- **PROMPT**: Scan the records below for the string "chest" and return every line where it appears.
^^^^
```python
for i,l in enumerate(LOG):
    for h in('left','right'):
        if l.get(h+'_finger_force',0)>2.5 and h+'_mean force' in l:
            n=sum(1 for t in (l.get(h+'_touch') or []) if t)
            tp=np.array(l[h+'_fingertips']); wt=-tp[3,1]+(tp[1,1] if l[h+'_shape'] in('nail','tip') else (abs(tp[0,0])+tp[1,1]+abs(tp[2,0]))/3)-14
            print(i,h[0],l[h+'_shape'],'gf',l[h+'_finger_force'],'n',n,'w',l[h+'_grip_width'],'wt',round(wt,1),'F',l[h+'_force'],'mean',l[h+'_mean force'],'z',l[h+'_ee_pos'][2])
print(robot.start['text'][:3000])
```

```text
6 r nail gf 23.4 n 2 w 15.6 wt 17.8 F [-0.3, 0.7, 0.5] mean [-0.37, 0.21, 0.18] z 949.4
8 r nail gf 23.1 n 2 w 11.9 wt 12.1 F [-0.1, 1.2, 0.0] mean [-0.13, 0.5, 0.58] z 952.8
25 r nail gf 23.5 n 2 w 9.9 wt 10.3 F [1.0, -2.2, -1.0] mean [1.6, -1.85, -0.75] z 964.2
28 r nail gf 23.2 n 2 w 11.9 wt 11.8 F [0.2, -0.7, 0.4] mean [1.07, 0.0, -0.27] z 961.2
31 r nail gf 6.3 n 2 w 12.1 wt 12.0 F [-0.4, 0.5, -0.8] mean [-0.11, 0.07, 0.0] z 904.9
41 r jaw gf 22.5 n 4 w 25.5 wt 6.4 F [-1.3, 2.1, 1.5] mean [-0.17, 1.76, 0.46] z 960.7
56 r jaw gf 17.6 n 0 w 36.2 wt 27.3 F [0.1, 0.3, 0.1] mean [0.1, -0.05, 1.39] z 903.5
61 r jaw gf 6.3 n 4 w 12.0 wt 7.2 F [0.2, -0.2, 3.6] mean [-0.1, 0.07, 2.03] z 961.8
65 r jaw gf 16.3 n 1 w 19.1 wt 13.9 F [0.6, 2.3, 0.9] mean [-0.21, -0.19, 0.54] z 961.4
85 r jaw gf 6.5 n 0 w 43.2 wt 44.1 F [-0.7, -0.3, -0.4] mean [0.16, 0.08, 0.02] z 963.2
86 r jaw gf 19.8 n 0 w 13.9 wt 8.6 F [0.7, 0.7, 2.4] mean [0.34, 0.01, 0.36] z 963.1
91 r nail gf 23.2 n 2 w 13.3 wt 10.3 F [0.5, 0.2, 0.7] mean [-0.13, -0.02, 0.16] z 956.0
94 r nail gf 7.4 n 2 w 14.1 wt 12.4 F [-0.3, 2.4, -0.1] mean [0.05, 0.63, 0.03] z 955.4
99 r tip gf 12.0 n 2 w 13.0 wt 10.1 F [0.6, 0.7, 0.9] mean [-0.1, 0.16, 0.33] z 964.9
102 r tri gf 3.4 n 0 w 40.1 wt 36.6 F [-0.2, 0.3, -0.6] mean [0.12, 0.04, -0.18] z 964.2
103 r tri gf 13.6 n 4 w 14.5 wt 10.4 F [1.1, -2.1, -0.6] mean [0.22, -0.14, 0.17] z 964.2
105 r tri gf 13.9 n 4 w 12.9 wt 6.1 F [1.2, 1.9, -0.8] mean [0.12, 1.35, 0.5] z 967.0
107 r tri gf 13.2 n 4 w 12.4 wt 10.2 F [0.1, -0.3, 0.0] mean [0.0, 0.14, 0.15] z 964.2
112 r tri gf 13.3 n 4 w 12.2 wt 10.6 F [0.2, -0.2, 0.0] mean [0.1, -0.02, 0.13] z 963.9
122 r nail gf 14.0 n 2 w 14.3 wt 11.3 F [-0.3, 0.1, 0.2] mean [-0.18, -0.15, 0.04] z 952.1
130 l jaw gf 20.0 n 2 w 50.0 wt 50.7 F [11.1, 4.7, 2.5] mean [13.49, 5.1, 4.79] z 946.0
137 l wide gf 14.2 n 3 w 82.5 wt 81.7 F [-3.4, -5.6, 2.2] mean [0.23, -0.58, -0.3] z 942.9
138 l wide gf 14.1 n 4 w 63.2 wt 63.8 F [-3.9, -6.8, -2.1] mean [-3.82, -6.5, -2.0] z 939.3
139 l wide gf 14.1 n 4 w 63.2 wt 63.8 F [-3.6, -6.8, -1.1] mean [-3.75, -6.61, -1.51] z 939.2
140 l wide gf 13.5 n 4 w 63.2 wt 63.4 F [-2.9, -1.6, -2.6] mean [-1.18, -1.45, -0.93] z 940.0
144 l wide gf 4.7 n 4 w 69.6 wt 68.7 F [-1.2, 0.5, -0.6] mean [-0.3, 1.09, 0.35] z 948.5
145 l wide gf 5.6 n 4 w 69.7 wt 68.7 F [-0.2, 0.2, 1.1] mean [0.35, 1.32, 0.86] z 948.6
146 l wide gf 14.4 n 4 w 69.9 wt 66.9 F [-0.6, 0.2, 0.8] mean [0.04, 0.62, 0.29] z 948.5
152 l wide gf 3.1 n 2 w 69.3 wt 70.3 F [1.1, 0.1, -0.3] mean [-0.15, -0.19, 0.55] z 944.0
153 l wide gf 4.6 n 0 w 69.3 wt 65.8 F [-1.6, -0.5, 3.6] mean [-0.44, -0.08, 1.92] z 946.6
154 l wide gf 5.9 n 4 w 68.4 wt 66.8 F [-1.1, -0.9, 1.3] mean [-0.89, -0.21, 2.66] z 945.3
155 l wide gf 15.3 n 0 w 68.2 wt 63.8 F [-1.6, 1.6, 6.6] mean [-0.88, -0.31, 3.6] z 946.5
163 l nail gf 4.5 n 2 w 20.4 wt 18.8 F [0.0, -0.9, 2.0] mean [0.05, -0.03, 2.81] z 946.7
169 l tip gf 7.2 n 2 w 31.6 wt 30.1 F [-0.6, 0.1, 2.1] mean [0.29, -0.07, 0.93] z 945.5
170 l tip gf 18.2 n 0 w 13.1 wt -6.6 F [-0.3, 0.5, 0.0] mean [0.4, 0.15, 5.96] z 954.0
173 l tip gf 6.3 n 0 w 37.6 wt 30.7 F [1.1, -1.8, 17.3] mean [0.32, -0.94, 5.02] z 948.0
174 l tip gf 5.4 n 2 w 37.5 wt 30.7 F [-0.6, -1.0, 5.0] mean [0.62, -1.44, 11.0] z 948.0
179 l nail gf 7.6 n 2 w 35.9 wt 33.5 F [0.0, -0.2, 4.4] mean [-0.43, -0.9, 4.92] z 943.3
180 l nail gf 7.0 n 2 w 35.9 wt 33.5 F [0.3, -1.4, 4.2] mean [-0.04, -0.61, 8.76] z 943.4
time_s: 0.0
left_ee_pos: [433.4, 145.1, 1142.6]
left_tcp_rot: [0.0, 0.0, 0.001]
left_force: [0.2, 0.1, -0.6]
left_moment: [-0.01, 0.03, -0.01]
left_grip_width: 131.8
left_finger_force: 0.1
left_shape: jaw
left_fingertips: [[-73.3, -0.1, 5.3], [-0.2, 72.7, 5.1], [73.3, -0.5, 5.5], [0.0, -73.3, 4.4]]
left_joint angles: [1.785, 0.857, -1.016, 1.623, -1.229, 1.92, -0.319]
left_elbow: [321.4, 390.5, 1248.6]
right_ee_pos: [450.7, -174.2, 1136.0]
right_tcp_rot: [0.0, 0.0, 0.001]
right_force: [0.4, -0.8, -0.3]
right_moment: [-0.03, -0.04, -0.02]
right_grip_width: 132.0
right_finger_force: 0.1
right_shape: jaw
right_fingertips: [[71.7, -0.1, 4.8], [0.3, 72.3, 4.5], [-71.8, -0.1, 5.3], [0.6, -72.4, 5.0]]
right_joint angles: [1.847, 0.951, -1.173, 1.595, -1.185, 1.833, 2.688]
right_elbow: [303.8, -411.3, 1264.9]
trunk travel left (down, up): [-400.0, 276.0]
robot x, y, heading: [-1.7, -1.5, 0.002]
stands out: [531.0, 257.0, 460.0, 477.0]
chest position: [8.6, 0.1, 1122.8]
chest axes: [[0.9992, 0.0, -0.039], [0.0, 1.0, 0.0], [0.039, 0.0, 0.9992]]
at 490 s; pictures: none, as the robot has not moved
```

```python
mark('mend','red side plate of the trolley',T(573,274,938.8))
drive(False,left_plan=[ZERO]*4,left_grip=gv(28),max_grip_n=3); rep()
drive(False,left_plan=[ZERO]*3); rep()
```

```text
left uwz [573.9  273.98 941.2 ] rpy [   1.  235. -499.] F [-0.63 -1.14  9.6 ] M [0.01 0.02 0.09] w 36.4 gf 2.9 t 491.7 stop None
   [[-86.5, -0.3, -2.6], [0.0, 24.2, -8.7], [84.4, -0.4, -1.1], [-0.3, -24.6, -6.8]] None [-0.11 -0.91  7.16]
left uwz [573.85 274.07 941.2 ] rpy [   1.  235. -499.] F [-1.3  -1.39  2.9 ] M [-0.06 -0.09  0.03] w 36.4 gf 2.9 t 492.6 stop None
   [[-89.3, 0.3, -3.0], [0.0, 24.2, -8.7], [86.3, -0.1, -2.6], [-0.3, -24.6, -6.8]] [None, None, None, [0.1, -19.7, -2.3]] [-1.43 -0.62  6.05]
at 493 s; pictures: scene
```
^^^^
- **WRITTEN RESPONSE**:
chest position: [8.6, 0.1, 1122.8]
chest axes: [[0.9992, 0.0, -0.039], [0.0, 1.0, 0.0], [0.039, 0.0, 0.9992]]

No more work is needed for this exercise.